Gabor multipliers for weighted Banach spaces on locally compact abelian groups (Q2654718)

Let \(G\) be a locally compact abelian group and \(\widehat G\) its dual group. Using a projective groups representation \(\rho\) of the unimodular group \(G\times\widehat G\) on \(L^2(G)\), the author defines the Gabor wavelet transform of a function \(f\) with respect to the window function \(g\).
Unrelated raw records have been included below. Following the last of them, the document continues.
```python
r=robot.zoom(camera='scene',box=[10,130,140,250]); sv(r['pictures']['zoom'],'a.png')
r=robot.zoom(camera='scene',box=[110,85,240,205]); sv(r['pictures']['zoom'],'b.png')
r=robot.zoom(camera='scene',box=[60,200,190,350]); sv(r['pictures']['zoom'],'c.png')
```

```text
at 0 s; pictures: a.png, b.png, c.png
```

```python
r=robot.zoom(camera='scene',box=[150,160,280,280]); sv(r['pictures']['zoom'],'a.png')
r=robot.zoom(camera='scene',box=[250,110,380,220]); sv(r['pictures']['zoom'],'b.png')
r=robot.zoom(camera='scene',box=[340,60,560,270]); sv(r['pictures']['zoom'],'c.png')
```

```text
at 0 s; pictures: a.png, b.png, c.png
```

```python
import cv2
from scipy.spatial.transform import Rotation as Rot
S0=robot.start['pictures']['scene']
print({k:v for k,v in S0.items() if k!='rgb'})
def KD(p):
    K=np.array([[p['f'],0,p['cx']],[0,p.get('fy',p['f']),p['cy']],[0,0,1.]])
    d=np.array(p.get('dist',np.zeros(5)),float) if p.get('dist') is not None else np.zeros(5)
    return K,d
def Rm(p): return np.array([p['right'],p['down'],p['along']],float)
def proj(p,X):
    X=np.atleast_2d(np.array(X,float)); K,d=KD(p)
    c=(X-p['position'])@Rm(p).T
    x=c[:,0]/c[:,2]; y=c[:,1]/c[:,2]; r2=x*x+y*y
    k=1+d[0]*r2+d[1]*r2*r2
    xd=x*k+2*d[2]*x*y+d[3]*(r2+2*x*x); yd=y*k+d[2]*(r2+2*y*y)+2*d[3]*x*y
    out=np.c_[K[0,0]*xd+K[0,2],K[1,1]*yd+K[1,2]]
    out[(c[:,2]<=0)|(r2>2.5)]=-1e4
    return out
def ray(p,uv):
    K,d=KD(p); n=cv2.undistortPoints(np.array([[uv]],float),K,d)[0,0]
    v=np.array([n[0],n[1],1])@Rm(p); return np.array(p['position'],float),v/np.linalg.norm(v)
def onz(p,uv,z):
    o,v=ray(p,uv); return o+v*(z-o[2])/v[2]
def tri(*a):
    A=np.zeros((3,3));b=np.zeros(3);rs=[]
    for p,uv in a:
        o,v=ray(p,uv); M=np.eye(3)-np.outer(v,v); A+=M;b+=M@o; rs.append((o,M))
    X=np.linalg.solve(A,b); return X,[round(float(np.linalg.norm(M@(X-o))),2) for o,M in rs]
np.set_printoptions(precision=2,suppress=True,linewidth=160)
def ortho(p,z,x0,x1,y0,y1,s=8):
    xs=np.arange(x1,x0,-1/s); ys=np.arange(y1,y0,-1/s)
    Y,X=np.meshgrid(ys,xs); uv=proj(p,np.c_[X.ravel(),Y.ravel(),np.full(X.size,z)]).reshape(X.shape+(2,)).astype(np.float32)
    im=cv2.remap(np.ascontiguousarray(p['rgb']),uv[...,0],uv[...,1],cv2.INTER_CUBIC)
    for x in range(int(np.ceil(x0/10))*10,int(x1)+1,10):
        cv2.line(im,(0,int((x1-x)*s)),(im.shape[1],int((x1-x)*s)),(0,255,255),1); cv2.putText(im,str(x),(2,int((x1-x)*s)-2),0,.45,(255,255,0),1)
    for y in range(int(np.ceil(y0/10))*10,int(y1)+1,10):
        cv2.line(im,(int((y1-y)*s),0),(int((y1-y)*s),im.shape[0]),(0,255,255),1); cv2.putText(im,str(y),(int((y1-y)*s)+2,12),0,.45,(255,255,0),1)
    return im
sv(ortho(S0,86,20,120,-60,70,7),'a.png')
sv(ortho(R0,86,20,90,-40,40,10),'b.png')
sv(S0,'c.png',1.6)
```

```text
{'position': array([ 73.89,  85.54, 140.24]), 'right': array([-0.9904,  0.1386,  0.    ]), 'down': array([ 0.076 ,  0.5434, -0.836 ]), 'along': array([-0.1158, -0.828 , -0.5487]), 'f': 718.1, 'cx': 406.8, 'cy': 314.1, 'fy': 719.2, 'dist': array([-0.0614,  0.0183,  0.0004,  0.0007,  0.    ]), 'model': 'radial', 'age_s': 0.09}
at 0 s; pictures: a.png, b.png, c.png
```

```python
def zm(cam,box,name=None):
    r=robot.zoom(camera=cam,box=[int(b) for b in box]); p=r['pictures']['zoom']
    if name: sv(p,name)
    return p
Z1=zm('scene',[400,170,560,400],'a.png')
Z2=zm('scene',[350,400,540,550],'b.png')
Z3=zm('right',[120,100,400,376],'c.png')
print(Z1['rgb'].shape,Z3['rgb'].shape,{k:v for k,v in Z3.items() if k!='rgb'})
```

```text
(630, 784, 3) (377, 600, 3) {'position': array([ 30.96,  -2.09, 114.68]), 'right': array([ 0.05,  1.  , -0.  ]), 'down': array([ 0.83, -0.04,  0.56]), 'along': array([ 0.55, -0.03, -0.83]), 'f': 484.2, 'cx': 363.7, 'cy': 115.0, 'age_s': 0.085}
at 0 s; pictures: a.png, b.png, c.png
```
By these transforms, the author defines a weighted Banach space \(H^{1,\rho}_{\overline\omega}(G)\) and its dual space \(H^{1,\rho^*}_{\overline\omega}(G)\), where \(\overline\omega\) is a moderate weight function on \(G\times\widehat G\). These spaces reduce to the well-known Feichtinger algebra \(S_0(G)\) and the Banach space of the Feichtinger distribution \(S_0(G)\), respectively, for \(\overline\omega\equiv 1\). The author obtains an atomic decomposition of \(H^{1,\rho}_{\overline\omega}(G)\) and studies some properties of the Gabor multipliers on the spaces \(L^2(G)\), \(H^{1,\rho}_{\overline\omega}(G)\) and \(H^{1, \rho^*}_{\overline\omega}(G)\). Moreover, the author proves a theorem on the compactness of the Gabor multiplier operators on \(L^2(G)\) and \(H^{1,\rho}_{\overline\omega}(G)\), which reduces to an earlier result of Feichtinger for \(\overline\omega= 1\) and \(G=\mathbb{R}^n\).